Salivary gland tumours (SGT) are heterogenous group of neoplasms in the maxillofacial area with complex morphologic appearances and different clinical behaviour. They often present as painless enlarging masses, mostly located in parotid glands and mostly benign.
Epidemiology: SGT’s are more common in women than in men which represents 2%-3% of head and neck neoplasms. Pleomorphic adenomas are most common benign SGT’s followed by Warthin tumours.
Treatment: Difficulty with salivary gland tumour is they are rare and have long clinical course that requires follow up data for a decade or more. Prospective randomised trails have therefore not been undertaken and hence progress happens slowly. Improved methods of assessment (MRI, CT, Ultrasound, fine needle aspiration biopsy) have had major impact on salivary gland surgery. Most benign tumours are either pleomorphic adenomas (71%) or Warthin’s tumours (22%).
Conclusion: Treatment for this include both medical and surgical therapy.
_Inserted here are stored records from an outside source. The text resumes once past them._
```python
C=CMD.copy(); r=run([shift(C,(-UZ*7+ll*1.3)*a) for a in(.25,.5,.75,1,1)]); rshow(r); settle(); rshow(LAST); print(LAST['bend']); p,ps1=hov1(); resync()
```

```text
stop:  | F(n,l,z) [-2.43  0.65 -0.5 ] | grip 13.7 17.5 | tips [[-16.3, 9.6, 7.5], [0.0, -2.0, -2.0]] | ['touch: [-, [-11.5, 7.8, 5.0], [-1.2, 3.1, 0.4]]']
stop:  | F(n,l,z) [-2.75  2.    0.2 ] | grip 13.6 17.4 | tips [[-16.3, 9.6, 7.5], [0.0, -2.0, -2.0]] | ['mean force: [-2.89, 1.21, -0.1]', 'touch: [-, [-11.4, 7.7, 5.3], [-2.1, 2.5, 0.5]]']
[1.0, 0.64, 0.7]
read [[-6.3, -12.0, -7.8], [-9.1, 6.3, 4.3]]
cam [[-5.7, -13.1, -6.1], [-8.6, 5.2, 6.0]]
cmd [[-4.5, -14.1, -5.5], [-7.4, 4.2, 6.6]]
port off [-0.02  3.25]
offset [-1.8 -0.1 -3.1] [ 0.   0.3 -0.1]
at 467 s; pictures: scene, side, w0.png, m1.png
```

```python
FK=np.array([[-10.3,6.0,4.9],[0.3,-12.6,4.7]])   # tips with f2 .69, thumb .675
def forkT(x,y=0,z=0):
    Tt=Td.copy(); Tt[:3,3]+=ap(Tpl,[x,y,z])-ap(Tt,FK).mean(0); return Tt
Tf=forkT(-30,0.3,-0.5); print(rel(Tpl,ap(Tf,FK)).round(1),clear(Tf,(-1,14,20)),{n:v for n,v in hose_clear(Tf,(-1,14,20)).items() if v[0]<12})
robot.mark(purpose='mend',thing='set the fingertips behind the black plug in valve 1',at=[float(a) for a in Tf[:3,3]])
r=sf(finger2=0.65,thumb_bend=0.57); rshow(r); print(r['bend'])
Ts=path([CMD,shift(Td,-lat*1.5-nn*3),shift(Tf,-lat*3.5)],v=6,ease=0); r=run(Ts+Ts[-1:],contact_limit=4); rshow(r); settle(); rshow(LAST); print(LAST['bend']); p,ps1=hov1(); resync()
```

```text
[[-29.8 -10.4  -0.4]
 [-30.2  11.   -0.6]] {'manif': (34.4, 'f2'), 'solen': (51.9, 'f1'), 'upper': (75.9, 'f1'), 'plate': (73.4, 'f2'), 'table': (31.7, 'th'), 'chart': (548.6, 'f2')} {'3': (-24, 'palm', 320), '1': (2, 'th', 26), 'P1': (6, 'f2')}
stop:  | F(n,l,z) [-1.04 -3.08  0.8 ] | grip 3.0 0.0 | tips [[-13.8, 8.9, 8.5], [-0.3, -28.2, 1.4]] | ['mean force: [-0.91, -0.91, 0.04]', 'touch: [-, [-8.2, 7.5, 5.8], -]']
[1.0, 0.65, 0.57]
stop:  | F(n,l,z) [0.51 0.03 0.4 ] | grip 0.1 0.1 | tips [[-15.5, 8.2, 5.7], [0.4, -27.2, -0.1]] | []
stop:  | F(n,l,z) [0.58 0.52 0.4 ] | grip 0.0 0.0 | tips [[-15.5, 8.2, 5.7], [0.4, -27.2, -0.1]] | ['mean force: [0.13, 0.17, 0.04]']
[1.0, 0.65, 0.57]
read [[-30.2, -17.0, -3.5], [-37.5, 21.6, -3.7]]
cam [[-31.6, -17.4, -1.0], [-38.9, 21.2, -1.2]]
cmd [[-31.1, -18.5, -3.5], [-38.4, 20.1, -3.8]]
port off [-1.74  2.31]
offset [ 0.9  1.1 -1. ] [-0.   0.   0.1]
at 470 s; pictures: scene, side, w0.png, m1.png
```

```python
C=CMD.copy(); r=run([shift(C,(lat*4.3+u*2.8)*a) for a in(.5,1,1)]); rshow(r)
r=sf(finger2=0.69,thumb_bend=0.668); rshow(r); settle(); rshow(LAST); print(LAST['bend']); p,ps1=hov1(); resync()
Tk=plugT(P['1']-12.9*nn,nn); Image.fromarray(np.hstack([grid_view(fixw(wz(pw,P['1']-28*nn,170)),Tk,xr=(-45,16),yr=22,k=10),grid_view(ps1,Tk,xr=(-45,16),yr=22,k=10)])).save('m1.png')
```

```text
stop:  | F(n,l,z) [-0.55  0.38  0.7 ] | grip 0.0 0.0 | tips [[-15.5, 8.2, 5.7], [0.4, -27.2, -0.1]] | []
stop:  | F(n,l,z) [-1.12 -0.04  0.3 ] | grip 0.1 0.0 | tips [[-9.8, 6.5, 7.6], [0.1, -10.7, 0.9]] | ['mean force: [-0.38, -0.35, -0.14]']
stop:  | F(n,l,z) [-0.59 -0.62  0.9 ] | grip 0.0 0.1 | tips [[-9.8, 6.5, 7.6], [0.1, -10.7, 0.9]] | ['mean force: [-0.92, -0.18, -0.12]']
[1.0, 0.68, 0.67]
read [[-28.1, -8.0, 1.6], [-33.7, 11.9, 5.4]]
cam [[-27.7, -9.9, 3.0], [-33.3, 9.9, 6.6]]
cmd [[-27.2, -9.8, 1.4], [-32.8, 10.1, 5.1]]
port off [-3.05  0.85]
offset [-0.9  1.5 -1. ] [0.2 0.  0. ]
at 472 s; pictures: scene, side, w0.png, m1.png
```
Medical therapy is indicated for inflammatory infectious masses (eg: reactive or fungal) and lymphoma. When symptomatic, recurrent chronic gland infection (eg: parotitis) proves refractory to conservative medical or endoscopic (i.e. sialoendoscopy) treatments, salivary gland excision is sometimes indicated. Surgical therapy includes parotidectomy and submandibular gland surgery.